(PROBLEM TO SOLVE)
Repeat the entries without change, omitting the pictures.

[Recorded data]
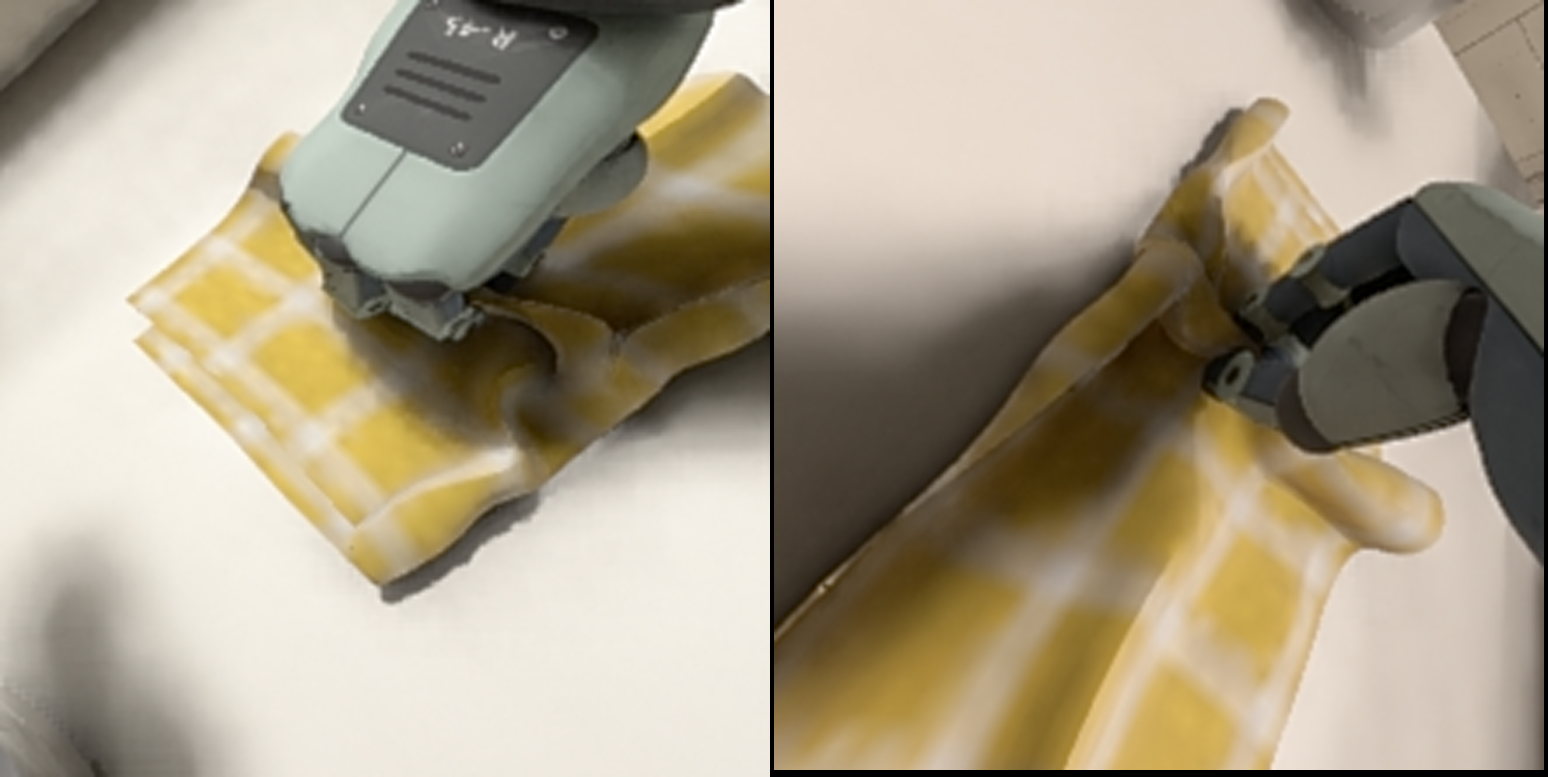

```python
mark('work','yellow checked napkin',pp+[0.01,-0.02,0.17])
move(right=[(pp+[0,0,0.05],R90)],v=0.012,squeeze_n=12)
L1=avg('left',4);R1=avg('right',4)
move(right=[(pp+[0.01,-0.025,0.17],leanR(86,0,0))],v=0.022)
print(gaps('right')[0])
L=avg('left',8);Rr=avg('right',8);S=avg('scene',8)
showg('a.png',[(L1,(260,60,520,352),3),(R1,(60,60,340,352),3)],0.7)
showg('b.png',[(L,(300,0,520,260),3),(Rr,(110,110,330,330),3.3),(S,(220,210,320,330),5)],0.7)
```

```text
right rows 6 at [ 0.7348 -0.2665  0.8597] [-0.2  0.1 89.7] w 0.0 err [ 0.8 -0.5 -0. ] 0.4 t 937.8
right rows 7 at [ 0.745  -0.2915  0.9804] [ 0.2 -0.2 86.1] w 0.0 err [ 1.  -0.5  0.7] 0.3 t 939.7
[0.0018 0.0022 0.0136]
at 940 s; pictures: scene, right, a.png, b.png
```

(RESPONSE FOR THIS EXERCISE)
```python
mark('work','yellow checked napkin',pp+[0.01,-0.02,0.17])
move(right=[(pp+[0,0,0.05],R90)],v=0.012,squeeze_n=12)
L1=avg('left',4);R1=avg('right',4)
move(right=[(pp+[0.01,-0.025,0.17],leanR(86,0,0))],v=0.022)
print(gaps('right')[0])
L=avg('left',8);Rr=avg('right',8);S=avg('scene',8)
showg('a.png',[(L1,(260,60,520,352),3),(R1,(60,60,340,352),3)],0.7)
showg('b.png',[(L,(300,0,520,260),3),(Rr,(110,110,330,330),3.3),(S,(220,210,320,330),5)],0.7)
```

```text
right rows 6 at [ 0.7348 -0.2665  0.8597] [-0.2  0.1 89.7] w 0.0 err [ 0.8 -0.5 -0. ] 0.4 t 937.8
right rows 7 at [ 0.745  -0.2915  0.9804] [ 0.2 -0.2 86.1] w 0.0 err [ 1.  -0.5  0.7] 0.3 t 939.7
[0.0018 0.0022 0.0136]
at 940 s; pictures: scene, right, a.png, b.png
```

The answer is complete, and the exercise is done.